API docs are hosted via Github Pages at https://polaris.io. All updates to the main branch update the hosted docs.

The Polaris management API docs are found here

The Apache Iceberg REST API docs are found here

Docs are generated using Redocly. They can be regenerated by running the following commands from the project root directory

docker run -p 8080:80 -v ${PWD}:/spec docker.io/redocly/cli join spec/docs.yaml spec/polaris-management-service.yml spec/rest-catalog-open-api.yaml -o spec/index.yaml --prefix-components-with-info-prop title
docker run -p 8080:80 -v ${PWD}:/spec docker.io/redocly/cli build-docs spec/index.yaml --output=docs/index.html --config=spec/redocly.yaml

Setup

Requirements / Setup

  • Java JDK >= 21, see CONTRIBUTING.md.
  • Gradle - This is included in the project and can be run using ./gradlew in the project root.
  • Docker (Suggested Version: 27+) - If you want to run the project in a containerized environment or run integration tests.

Command-Line getting started

Polaris is a multi-module project with three modules:

  • polaris-core - The main Polaris entity definitions and core business logic
  • polaris-server - The Polaris REST API server
  • polaris-eclipselink - The Eclipselink implementation of the MetaStoreManager interface

Build the binary (first time may require installing new JDK version). This build will run IntegrationTests by default. Make sure docker is running, as the integration tests require a running docker daemon.

./gradlew build

To skip tests.

./gradlew assemble

Run the Polaris server locally on localhost:8181

./gradlew runApp

The server will start using the in-memory mode, and it will print its auto-generated credentials to STDOUT in a message like the following:

realm: default-realm root principal credentials: <id>:<secret>

These credentials can be used as "Client ID" and "Client Secret" in OAuth2 requests (e.g. the curl command below).

While the Polaris server is running, run regression tests, or end-to-end tests in another terminal

./regtests/run.sh

Docker Instructions

Build the image:

docker build -t localhost:5001/polaris:latest .

Run it in a standalone mode. This runs a single container that binds the container's port 8181 to localhosts 8181:

docker run -p 8181:8181 localhost:5001/polaris:latest

Running the tests

Unit and Integration tests

Unit and integration tests are run using gradle. To run all tests, use the following command:

./gradlew test

Regression tests

Regression tests, or functional tests, are stored in the regtests directory. They can be executed in a docker environment by using the docker-compose.yml file in the project root.

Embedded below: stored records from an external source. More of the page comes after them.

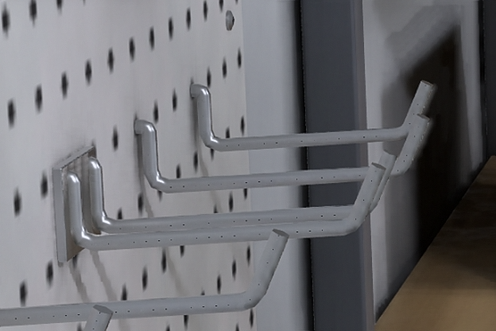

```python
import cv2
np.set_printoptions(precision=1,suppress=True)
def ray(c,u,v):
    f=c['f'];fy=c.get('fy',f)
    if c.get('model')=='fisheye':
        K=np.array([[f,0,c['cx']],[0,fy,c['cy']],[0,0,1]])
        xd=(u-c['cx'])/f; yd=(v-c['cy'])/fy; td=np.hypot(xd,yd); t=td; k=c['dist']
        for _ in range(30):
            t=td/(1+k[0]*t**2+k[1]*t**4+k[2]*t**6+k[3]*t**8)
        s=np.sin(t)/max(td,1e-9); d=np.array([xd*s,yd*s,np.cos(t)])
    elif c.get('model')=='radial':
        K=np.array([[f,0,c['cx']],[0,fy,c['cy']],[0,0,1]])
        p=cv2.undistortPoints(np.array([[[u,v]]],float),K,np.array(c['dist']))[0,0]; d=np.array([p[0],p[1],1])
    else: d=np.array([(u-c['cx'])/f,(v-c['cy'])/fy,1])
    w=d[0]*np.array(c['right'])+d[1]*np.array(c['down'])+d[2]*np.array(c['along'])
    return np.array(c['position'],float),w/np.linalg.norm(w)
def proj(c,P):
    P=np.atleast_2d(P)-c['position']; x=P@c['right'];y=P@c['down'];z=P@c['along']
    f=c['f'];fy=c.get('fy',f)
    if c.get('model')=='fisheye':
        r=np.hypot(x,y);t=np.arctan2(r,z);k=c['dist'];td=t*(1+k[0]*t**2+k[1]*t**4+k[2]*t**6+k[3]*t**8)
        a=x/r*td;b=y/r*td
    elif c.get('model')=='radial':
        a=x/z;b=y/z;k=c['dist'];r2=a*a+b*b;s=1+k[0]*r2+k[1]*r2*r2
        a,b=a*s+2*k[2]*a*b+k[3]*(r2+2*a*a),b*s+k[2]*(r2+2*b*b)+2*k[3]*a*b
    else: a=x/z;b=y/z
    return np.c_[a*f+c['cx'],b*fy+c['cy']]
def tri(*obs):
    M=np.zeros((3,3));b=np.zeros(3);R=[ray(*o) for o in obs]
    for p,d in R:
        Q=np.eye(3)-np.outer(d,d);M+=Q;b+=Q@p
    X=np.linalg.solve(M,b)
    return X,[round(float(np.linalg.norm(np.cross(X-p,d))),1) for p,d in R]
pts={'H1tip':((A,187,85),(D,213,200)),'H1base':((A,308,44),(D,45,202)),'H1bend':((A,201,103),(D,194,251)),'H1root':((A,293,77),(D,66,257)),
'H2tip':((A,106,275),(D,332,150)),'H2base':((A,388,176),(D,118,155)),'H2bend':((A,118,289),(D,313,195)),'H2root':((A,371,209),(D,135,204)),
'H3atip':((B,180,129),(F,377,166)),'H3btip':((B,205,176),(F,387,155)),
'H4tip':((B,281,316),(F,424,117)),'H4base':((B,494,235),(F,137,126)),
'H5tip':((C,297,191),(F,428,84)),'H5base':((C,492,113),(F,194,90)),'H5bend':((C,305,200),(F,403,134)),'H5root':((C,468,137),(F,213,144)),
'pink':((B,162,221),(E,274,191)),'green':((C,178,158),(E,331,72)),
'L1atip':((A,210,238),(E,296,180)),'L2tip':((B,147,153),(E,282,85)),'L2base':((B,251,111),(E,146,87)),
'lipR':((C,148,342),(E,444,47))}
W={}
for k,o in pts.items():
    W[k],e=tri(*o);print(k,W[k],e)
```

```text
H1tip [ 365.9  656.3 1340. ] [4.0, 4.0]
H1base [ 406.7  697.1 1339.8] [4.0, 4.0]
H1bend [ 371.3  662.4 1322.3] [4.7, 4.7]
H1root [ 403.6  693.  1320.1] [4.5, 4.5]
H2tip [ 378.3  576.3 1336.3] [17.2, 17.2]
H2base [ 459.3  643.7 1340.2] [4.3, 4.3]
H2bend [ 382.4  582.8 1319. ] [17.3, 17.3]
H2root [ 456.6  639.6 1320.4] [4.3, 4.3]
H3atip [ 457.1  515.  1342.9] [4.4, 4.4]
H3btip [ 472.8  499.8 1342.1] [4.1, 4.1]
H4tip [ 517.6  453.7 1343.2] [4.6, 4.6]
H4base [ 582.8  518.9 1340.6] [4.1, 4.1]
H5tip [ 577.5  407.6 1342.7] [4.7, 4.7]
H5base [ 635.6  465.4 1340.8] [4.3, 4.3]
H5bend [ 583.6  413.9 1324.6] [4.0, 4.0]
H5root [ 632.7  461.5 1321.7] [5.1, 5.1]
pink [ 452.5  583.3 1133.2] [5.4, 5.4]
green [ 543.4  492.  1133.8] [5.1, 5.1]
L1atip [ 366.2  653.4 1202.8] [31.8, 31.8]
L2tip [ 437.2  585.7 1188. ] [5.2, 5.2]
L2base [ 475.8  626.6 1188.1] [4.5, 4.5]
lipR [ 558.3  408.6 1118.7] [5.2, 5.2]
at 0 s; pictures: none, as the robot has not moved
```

docker compose up --build --exit-code-from regtest

They can also be executed outside of docker by following the setup instructions in the README

Kubernetes Instructions


You can run Polaris as a mini-deployment locally. This will create two pods that bind themselves to port 8181:

./setup.sh

You can check the pod and deployment status like so:

kubectl get pods
kubectl get deployment

If things aren't working as expected you can troubleshoot like so:

kubectl describe deployment polaris-deployment

Creating a Catalog manually

Before connecting with Spark, you'll need to create a catalog. To create a catalog, generate a token for the root principal:

curl -i -X POST \
  http://localhost:8181/api/catalog/v1/oauth/tokens \
  -d 'grant_type=client_credentials&client_id=<principalClientId>&client_secret=<mainSecret>&scope=PRINCIPAL_ROLE:ALL'

The response output will contain an access token:

{
  "access_token": "ver:1-hint:1036-ETMsDgAAAY/GPANareallyverylongstringthatissecret",
  "token_type": "bearer",
  "expires_in": 3600
}

Set the contents of the access_token field as the PRINCIPAL_TOKEN variable. Then use curl to invoke the createCatalog api:

$ export PRINCIPAL_TOKEN=ver:1-hint:1036-ETMsDgAAAY/GPANareallyverylongstringthatissecret

$ curl -i -X POST -H "Authorization: Bearer $PRINCIPAL_TOKEN" -H 'Accept: application/json' -H 'Content-Type: application/json' \
  http://${POLARIS_HOST:-localhost}:8181/api/management/v1/catalogs \
  -d '{"name": "polaris", "id": 100, "type": "INTERNAL", "readOnly": false, "storageConfigInfo": {"storageType": "FILE"}, "properties": {"default-base-location": "file:///tmp/polaris"}}'

This creates a catalog called polaris. From here, you can use Spark to create namespaces, tables, etc.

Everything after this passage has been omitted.